The advanced in years Museum Arts Centre showcased several artists who work in Northern Ireland and in the Republic. Peter Richards's exhibition "Camera Lucida" was a fine example of to what extent an artist can use photography to document their work while simultaneously making an interesting photograph. Richards uses a gigantic disposable, cardboard camera lucida to record his performance pieces. He proffers to dismantle and discard each camera after use and build another single in kind at the next location. He put togethers a camera from the materials available at each site (in single case a large tent) and asks the audience to pick an image from books forward performance art that he brings with him. Richards then construct agains the illustrated performance pieces with his audience in style of dresss that he provides and uses the camera lucida to record a specific impetus of the piece. The exposing time is about 10 minutes, for a like reason if people enter the frame halfway end they appear as ghostly neighborhoods in the final photograph. When I viewed the installation, the camera lucida took up nearly the entire exhibition space and Richards was busy making a dispose photograph of the gallery employee He views his works as "performances/documentations" and will point out to the finished print to his audience for feedback as part of the proces Because colors appear as opposites when using the camera lucida, he has begun experimenting with the colors worn through people in the performances to obtain different drifts Richards's images, almost life-sized, bear immediacy, as if the race in them were alive, breathing just behind the photographic paper, their performances ongoing.

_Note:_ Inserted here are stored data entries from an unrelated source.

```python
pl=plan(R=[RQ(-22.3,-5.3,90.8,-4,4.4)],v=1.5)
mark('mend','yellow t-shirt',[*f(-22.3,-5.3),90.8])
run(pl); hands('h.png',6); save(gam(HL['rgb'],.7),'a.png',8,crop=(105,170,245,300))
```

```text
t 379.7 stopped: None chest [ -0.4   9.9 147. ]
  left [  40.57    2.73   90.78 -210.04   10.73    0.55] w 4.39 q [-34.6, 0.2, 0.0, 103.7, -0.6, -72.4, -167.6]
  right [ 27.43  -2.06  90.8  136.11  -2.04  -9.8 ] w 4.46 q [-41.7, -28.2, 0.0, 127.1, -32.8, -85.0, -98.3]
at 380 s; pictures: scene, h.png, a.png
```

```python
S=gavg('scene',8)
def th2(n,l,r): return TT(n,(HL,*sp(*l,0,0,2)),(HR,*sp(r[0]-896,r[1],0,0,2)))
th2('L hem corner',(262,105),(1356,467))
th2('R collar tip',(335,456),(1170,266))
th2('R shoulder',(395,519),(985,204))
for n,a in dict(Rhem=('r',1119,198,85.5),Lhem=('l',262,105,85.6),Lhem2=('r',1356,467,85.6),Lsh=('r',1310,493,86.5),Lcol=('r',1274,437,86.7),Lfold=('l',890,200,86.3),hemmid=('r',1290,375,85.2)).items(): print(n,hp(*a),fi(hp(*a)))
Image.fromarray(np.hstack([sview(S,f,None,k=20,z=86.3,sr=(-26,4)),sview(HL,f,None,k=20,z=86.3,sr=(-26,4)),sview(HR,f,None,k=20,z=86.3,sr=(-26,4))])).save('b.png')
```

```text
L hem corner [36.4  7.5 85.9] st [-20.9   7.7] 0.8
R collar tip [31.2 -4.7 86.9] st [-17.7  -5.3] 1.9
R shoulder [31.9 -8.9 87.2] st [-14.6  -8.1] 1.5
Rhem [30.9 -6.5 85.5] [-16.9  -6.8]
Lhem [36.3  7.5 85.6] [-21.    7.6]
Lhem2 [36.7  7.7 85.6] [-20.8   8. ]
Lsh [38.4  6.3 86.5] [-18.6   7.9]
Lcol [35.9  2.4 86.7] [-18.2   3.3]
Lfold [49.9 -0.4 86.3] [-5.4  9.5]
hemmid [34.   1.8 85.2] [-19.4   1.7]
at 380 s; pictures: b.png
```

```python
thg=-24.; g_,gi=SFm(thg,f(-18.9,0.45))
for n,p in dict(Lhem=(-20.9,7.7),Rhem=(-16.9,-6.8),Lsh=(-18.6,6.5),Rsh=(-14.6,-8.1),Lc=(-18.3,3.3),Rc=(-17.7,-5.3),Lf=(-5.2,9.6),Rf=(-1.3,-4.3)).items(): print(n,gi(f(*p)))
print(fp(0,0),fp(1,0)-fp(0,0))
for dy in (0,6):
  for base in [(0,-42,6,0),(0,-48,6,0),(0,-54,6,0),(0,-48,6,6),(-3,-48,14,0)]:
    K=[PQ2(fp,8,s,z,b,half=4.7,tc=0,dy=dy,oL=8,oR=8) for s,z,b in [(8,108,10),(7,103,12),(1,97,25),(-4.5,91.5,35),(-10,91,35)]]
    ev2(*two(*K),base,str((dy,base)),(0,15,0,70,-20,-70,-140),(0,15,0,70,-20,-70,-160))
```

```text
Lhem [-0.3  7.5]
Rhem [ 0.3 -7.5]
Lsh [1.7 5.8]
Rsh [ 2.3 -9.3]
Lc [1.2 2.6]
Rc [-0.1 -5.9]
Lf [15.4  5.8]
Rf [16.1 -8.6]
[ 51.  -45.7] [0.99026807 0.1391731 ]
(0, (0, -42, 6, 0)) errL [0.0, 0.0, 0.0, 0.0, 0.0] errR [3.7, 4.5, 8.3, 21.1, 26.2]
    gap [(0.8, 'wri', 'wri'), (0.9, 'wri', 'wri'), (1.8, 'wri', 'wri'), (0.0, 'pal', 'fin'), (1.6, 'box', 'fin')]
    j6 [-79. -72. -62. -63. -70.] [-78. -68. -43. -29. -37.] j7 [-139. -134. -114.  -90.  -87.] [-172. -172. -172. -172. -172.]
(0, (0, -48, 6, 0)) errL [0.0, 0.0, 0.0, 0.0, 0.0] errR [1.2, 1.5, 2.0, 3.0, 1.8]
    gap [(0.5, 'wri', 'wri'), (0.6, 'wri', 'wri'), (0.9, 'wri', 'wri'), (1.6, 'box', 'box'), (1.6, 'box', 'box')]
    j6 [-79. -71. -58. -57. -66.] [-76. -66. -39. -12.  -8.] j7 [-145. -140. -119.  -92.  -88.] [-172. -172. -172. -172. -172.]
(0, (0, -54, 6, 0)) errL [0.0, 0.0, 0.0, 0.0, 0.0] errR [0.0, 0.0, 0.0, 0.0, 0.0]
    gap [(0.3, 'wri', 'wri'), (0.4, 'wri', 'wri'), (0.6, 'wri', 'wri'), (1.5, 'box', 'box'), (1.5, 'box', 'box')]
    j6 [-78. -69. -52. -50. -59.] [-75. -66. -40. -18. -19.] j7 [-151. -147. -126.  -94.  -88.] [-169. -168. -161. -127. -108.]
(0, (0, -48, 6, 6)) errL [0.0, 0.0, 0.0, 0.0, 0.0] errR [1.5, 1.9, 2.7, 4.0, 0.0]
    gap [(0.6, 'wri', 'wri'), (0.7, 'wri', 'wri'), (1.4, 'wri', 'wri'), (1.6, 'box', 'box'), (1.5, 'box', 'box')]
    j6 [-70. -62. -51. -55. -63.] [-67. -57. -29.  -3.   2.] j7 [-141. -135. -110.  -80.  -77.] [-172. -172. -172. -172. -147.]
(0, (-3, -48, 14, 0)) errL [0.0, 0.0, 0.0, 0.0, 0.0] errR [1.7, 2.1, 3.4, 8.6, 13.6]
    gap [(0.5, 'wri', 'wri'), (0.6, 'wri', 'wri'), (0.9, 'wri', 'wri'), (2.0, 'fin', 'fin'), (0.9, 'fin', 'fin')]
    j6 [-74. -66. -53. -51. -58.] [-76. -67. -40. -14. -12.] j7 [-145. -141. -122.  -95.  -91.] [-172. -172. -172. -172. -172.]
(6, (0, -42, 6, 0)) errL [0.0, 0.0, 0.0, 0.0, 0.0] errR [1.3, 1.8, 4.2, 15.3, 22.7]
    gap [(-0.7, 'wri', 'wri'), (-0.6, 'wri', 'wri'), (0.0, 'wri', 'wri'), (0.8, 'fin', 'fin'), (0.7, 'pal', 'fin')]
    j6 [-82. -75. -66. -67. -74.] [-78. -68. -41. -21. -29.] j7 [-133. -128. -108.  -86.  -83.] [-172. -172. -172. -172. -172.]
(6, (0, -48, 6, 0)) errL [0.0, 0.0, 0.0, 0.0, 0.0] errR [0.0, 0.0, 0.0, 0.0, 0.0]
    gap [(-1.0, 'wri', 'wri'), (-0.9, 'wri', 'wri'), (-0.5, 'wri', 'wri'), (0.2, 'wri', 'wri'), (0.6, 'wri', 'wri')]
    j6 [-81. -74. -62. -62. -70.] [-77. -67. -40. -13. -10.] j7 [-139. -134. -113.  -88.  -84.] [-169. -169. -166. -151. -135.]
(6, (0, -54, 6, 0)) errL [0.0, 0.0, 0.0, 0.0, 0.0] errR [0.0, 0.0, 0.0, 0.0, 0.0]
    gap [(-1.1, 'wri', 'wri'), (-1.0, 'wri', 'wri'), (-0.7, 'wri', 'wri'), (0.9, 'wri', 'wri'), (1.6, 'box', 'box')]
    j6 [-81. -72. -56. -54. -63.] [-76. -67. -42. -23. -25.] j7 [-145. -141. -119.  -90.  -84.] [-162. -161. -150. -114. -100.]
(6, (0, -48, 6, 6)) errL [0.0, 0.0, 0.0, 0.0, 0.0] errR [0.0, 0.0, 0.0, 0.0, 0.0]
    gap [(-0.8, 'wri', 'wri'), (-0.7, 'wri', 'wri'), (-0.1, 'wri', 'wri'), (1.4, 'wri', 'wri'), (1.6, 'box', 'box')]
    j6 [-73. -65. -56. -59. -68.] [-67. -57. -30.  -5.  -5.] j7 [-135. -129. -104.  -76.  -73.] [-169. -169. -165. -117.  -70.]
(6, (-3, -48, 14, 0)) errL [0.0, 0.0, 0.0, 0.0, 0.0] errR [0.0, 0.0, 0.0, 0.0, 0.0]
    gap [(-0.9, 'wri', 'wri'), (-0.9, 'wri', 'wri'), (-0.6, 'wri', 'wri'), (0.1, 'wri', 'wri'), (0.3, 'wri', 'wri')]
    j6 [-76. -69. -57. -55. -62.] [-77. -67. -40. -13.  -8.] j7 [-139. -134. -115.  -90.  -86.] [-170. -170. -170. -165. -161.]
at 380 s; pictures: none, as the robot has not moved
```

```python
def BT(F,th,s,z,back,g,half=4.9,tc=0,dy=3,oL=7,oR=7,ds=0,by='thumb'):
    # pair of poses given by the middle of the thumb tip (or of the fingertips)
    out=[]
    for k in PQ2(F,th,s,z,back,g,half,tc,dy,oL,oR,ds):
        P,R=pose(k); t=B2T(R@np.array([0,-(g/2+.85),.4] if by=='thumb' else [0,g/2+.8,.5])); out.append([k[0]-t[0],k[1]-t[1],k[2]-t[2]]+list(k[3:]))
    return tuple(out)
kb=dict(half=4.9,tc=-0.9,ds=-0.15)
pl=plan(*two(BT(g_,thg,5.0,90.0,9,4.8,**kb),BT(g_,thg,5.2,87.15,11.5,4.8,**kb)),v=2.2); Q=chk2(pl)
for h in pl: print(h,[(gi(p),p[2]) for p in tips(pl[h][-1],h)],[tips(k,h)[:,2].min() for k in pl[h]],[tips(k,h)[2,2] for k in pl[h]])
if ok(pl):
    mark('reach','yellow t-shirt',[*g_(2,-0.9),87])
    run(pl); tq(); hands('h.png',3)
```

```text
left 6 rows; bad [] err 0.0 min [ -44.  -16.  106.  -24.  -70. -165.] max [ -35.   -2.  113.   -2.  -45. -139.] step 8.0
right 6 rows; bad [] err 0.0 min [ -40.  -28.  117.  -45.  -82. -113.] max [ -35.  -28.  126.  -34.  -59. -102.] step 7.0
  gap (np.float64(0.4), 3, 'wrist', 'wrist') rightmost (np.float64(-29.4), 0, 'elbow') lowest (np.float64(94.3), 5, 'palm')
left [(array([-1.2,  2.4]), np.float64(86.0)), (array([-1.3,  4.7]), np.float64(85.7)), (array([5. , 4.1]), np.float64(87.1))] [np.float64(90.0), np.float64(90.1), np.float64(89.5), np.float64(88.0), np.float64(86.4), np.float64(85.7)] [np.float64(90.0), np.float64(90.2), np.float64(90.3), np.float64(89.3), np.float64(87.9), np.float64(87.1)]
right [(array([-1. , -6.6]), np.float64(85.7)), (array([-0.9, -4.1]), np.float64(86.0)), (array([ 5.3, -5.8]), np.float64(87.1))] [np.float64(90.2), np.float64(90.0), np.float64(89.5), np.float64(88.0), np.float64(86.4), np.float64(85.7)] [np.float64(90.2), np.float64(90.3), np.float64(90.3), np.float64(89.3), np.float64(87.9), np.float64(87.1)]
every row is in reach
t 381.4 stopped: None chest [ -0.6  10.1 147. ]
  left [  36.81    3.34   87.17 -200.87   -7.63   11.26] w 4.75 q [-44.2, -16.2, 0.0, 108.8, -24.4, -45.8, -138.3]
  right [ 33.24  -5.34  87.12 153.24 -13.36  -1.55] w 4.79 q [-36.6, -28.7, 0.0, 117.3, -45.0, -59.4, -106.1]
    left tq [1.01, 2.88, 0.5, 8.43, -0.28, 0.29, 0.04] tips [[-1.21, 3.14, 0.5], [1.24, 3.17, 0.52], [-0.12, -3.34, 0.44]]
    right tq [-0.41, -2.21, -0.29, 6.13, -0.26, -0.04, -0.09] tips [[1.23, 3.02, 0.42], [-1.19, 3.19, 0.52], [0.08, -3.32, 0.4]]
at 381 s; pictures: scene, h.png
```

Mary McIntyre, whose work was also at the old-fashioned Museum Arts Centre, exhibited pair light-box photographs entitled "Chambers." single in kind 6 x 4 foot photograph was forward the back wall of the small gallery space and depicted an unoccupied council chamber. The other, barely 12 x 10 inches, was hung near the exit from the gallery space and depicted the exit of the council chamber. The extent was painted dark blue and was unlit excluding for the light from behind the boxe illuminating the photographs. Viewers chronicleed the room from around the side of a large false wall blocking the main photograph from view, as if common is entering the space of the photograph. The dark ghastly of the gallery walls stretch outs the space of the photograph at echoing the color of the soft curtains that hang behind a horseshoe-shaped table, entire with worn yet grand leather chairs. makes and colors became emphasized by the agency of the dark gallery. While a critique of authority and the judicial order was implicit in the choice of make liable matter, the image itself failed to impose its personality The small photograph, relative to the cyclopean table, did succeed in giving a apt Alice in Wonderland feeling of needing to escape a confining space if calm through a smaller one.